Advantages of widespread use of neuroimaging in psychiatry
Currently, neuroimaging is used in psychiatry to rule out neurologic disorders such as seizures, tumors, or infectious illness that might be causing psychiatric symptoms. If neuroimaging were routinely used for this purpose, one theoretical advantage would be increased neurologic diagnostic accuracy. Furthermore, increased adoption of neuroimaging may eventually help broaden the phenotype of neurologic disorders. In other words, psychiatric symptoms may be more common in neurologic disorders than we currently recognize. A second advantage might be that early and definitive exclusion of a structural neurologic disorder may help patients and families more readily accept a psychiatric diagnosis and appropriate treatment.
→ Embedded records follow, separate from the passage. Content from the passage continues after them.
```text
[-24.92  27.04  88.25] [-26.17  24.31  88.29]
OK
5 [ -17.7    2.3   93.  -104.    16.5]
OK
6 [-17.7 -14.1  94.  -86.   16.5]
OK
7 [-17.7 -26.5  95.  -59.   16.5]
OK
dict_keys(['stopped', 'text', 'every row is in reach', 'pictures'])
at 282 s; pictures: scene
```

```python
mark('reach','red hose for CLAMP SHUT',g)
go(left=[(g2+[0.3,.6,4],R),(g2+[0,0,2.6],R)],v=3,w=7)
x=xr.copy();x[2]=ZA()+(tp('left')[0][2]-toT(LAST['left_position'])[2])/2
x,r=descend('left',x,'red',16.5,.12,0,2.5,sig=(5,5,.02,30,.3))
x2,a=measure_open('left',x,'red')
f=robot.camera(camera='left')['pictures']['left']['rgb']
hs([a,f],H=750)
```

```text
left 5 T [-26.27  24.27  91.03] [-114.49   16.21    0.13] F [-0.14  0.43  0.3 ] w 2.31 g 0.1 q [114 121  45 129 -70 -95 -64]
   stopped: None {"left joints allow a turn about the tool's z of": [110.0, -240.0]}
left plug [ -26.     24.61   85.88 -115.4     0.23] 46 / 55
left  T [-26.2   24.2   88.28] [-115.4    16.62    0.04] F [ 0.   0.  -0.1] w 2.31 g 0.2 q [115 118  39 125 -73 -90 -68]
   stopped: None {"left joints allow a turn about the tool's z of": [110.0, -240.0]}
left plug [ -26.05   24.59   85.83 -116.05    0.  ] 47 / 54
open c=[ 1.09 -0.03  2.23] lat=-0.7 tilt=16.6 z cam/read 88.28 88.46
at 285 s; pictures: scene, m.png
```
In the future, if biomarkers of psychiatric illness are discerned, using neuroimaging for diagnosis, assessment, and treatment planning may help increase objectivity and reduce the stigma associated with mental illness. Currently, psychiatric diagnoses are based on emotional and behavioral self-report and clinical observations. It is not uncommon for patients to receive different diagnoses and even conflicting recommendations from different clinicians. Tools that aid objective diagnosis will likely improve the reliability of the diagnosis and help in assessing treatment response. Also, concrete biomarkers that respond to treatment may help align psychiatric disorders with other medical illnesses, thereby decreasing stigma.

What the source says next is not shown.